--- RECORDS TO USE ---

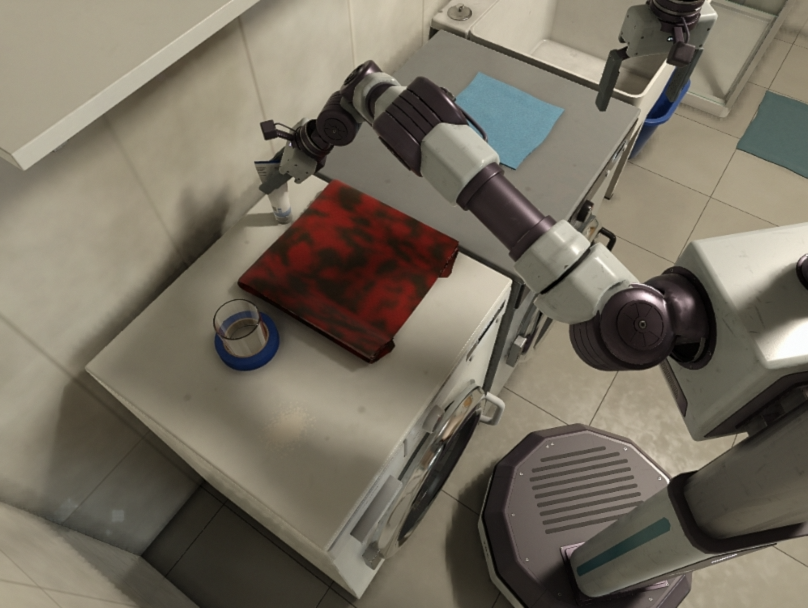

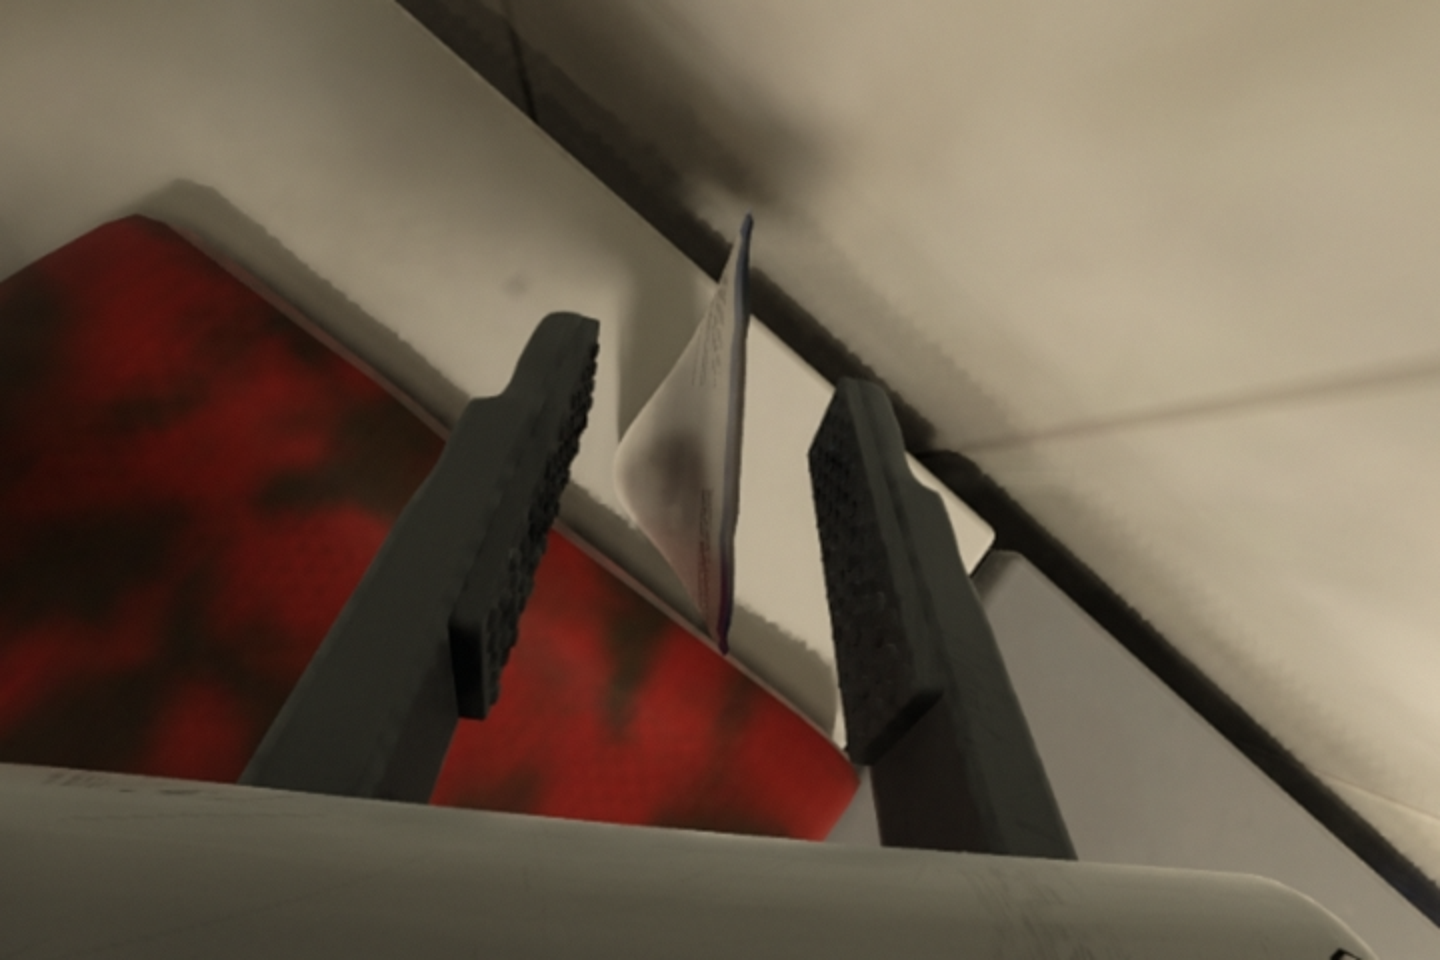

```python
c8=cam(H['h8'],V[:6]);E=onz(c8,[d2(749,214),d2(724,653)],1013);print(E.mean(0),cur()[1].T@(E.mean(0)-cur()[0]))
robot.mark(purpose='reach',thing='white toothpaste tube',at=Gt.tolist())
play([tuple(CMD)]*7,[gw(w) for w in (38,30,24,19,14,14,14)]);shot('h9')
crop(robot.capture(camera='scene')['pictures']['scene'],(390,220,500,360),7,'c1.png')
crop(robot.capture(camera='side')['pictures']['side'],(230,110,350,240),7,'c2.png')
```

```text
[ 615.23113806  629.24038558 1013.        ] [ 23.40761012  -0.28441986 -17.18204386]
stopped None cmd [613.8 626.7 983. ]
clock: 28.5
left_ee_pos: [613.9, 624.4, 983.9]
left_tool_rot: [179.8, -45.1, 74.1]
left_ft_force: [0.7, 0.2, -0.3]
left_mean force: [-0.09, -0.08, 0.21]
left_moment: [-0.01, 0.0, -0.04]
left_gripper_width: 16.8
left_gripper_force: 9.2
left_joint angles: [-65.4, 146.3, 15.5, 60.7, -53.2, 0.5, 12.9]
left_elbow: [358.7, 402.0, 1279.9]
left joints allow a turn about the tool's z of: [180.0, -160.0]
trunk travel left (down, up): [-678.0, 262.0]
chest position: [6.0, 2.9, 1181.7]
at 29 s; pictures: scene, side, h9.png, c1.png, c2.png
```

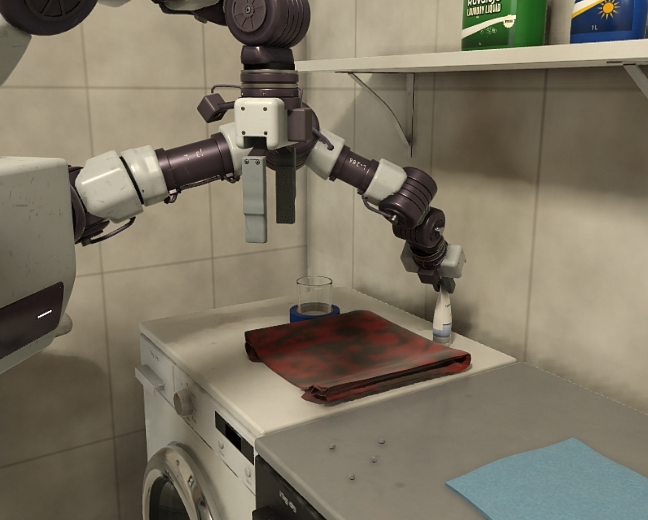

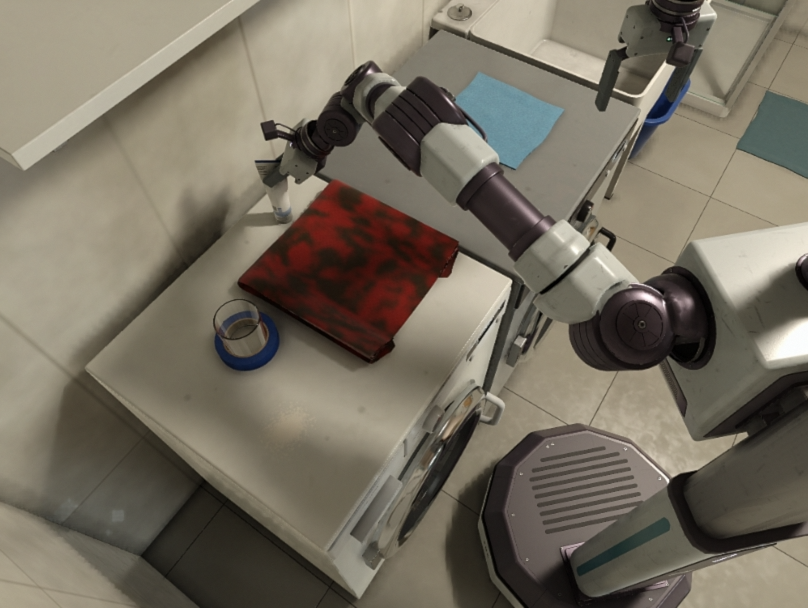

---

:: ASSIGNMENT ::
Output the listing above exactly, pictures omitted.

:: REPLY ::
```python
c8=cam(H['h8'],V[:6]);E=onz(c8,[d2(749,214),d2(724,653)],1013);print(E.mean(0),cur()[1].T@(E.mean(0)-cur()[0]))
robot.mark(purpose='reach',thing='white toothpaste tube',at=Gt.tolist())
play([tuple(CMD)]*7,[gw(w) for w in (38,30,24,19,14,14,14)]);shot('h9')
crop(robot.capture(camera='scene')['pictures']['scene'],(390,220,500,360),7,'c1.png')
crop(robot.capture(camera='side')['pictures']['side'],(230,110,350,240),7,'c2.png')
```

```text
[ 615.23113806  629.24038558 1013.        ] [ 23.40761012  -0.28441986 -17.18204386]
stopped None cmd [613.8 626.7 983. ]
clock: 28.5
left_ee_pos: [613.9, 624.4, 983.9]
left_tool_rot: [179.8, -45.1, 74.1]
left_ft_force: [0.7, 0.2, -0.3]
left_mean force: [-0.09, -0.08, 0.21]
left_moment: [-0.01, 0.0, -0.04]
left_gripper_width: 16.8
left_gripper_force: 9.2
left_joint angles: [-65.4, 146.3, 15.5, 60.7, -53.2, 0.5, 12.9]
left_elbow: [358.7, 402.0, 1279.9]
left joints allow a turn about the tool's z of: [180.0, -160.0]
trunk travel left (down, up): [-678.0, 262.0]
chest position: [6.0, 2.9, 1181.7]
at 29 s; pictures: scene, side, h9.png, c1.png, c2.png
```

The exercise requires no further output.